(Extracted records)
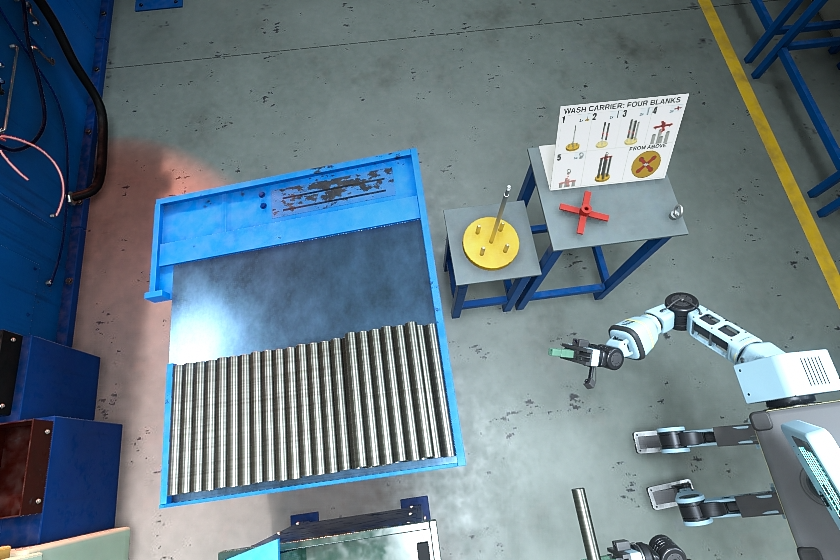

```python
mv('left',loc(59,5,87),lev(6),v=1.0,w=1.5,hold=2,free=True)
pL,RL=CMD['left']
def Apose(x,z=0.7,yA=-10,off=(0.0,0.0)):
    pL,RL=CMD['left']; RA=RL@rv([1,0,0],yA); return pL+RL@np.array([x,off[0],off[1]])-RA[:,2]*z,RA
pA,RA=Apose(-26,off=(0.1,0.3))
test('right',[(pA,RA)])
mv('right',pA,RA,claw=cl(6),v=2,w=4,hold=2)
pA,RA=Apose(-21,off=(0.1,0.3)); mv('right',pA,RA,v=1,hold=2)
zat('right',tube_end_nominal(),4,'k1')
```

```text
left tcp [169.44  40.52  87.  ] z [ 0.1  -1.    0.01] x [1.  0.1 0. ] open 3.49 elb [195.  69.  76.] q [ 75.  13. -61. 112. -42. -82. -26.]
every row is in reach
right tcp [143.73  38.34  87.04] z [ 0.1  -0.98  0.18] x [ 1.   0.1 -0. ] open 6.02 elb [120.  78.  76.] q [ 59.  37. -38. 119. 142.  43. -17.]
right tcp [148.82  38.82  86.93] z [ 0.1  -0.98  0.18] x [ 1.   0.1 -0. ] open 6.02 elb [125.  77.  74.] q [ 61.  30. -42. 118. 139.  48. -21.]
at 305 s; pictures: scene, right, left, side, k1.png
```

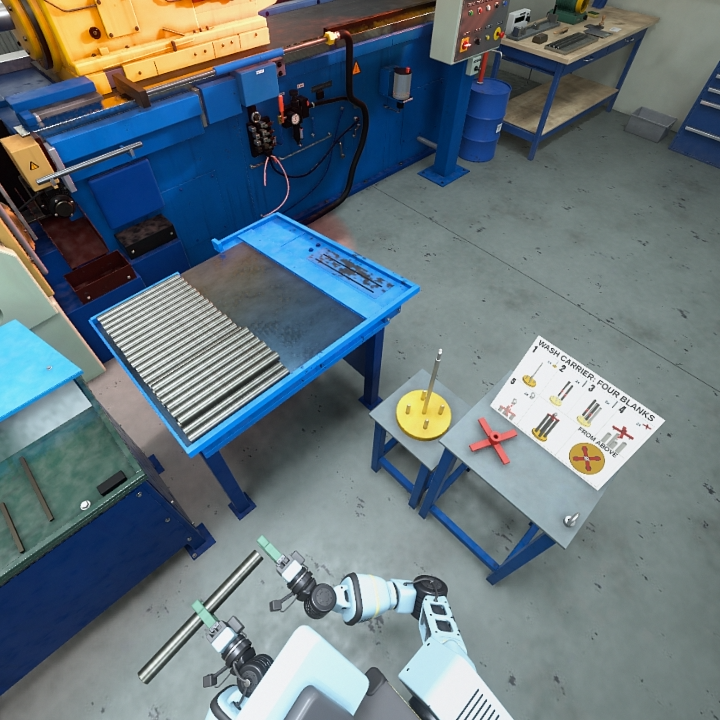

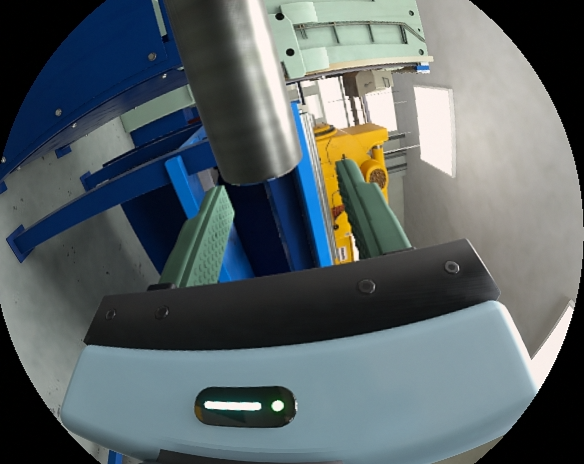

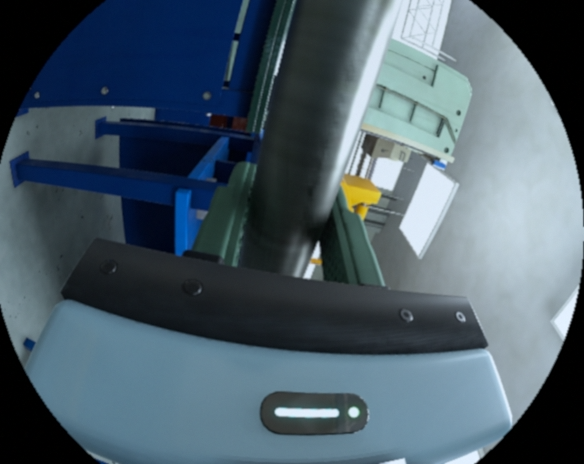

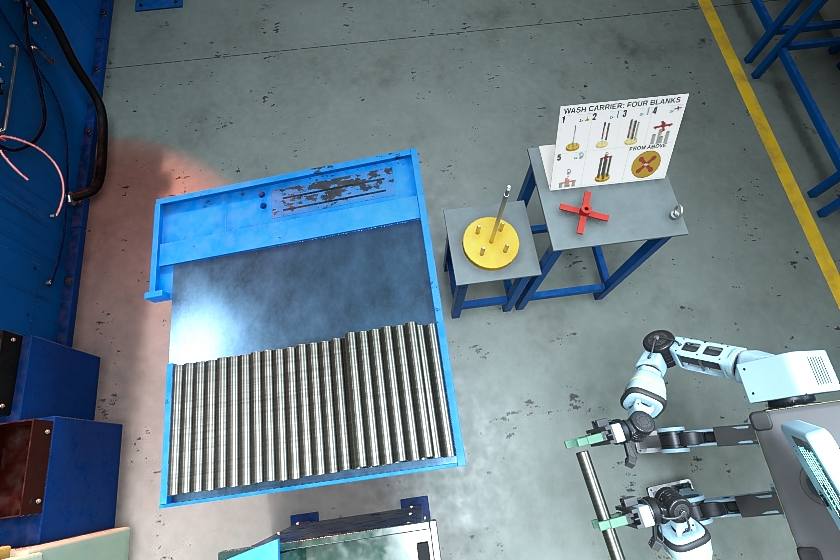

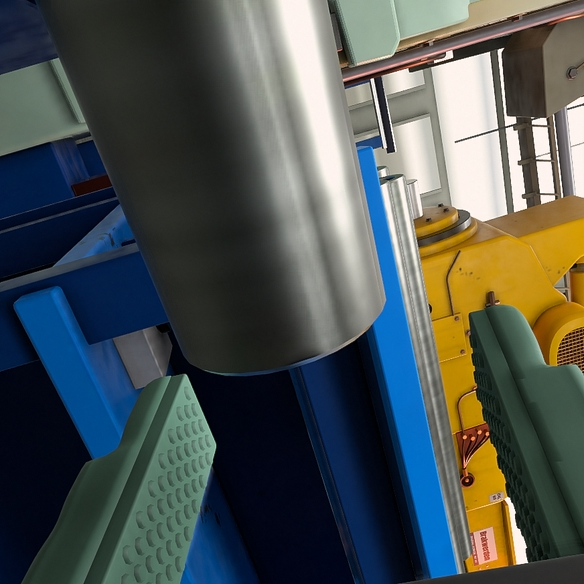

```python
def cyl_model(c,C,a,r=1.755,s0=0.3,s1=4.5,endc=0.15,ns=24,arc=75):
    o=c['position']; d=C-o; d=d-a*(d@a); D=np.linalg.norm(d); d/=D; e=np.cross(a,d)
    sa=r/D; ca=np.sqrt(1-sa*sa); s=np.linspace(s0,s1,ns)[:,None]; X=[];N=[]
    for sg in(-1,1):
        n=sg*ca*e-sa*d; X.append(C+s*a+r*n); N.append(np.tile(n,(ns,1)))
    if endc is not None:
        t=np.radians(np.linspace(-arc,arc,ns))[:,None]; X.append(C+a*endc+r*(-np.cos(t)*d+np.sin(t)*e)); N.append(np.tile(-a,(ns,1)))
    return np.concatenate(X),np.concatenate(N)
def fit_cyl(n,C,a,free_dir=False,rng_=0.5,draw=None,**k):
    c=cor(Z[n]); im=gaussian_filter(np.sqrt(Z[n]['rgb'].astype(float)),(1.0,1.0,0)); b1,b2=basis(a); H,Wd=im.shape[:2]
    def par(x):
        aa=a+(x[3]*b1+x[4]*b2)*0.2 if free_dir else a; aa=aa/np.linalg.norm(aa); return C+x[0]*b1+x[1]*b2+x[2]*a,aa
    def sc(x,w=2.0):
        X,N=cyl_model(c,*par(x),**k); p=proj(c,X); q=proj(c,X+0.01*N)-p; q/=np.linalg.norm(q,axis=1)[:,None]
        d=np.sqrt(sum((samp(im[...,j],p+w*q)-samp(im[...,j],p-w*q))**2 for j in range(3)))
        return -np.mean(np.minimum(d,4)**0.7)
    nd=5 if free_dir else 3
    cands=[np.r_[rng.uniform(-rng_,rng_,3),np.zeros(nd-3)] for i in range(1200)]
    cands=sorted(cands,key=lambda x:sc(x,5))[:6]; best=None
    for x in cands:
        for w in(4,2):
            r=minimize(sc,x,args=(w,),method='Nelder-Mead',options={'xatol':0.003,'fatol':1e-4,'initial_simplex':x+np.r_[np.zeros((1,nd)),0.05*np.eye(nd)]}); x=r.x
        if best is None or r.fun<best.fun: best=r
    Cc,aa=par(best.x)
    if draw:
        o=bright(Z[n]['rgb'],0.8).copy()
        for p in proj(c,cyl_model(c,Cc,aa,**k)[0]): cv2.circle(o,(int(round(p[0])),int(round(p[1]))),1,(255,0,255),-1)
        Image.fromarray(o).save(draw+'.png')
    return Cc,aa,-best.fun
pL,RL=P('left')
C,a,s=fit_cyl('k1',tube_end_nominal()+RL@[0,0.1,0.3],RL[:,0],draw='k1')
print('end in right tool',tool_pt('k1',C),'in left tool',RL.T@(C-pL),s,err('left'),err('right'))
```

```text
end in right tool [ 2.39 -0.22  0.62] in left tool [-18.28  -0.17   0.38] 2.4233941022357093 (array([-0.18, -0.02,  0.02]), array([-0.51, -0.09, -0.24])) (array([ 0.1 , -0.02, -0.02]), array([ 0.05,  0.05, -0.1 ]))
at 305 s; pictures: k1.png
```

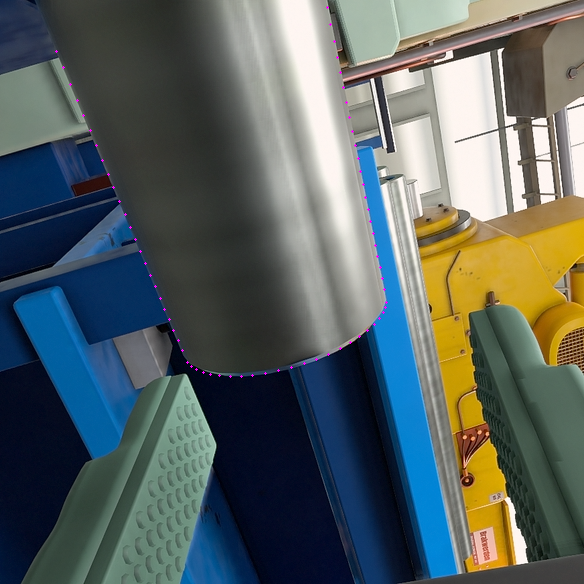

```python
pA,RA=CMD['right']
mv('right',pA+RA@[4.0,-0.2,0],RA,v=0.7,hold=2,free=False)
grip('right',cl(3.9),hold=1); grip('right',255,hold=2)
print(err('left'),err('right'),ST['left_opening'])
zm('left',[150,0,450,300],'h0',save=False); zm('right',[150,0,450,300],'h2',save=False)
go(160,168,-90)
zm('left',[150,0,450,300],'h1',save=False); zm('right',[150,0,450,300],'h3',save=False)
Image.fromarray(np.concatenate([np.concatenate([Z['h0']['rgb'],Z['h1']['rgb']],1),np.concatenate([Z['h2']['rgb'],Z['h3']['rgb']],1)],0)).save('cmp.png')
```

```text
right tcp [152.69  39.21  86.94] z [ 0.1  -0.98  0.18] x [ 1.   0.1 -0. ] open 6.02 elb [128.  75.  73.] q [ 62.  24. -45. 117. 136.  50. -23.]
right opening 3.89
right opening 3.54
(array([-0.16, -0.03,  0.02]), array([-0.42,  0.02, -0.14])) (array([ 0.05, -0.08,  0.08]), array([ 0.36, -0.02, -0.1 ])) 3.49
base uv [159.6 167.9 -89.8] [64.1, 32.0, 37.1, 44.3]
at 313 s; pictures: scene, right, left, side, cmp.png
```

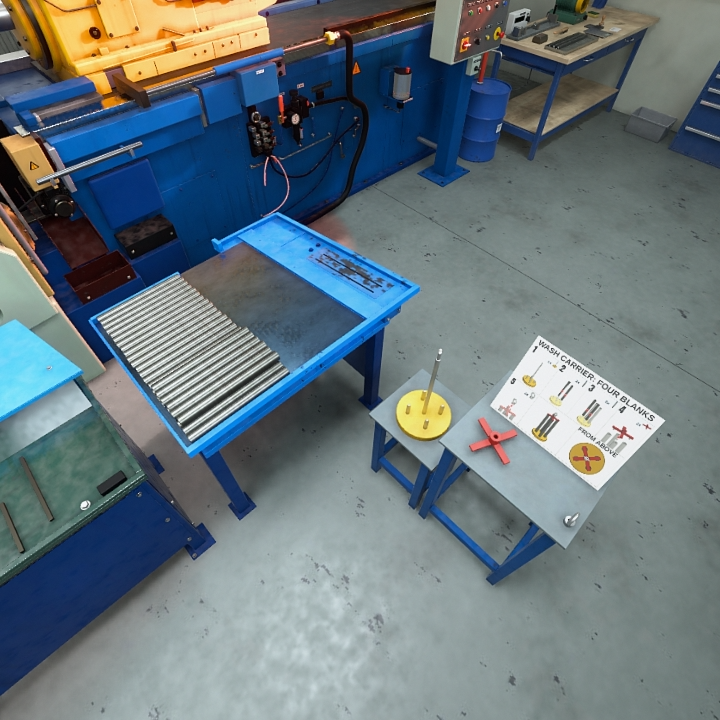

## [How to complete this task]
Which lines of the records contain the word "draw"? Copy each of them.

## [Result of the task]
def fit_cyl(n,C,a,free_dir=False,rng_=0.5,draw=None,**k):
    if draw:
        Image.fromarray(o).save(draw+'.png')
C,a,s=fit_cyl('k1',tube_end_nominal()+RL@[0,0.1,0.3],RL[:,0],draw='k1')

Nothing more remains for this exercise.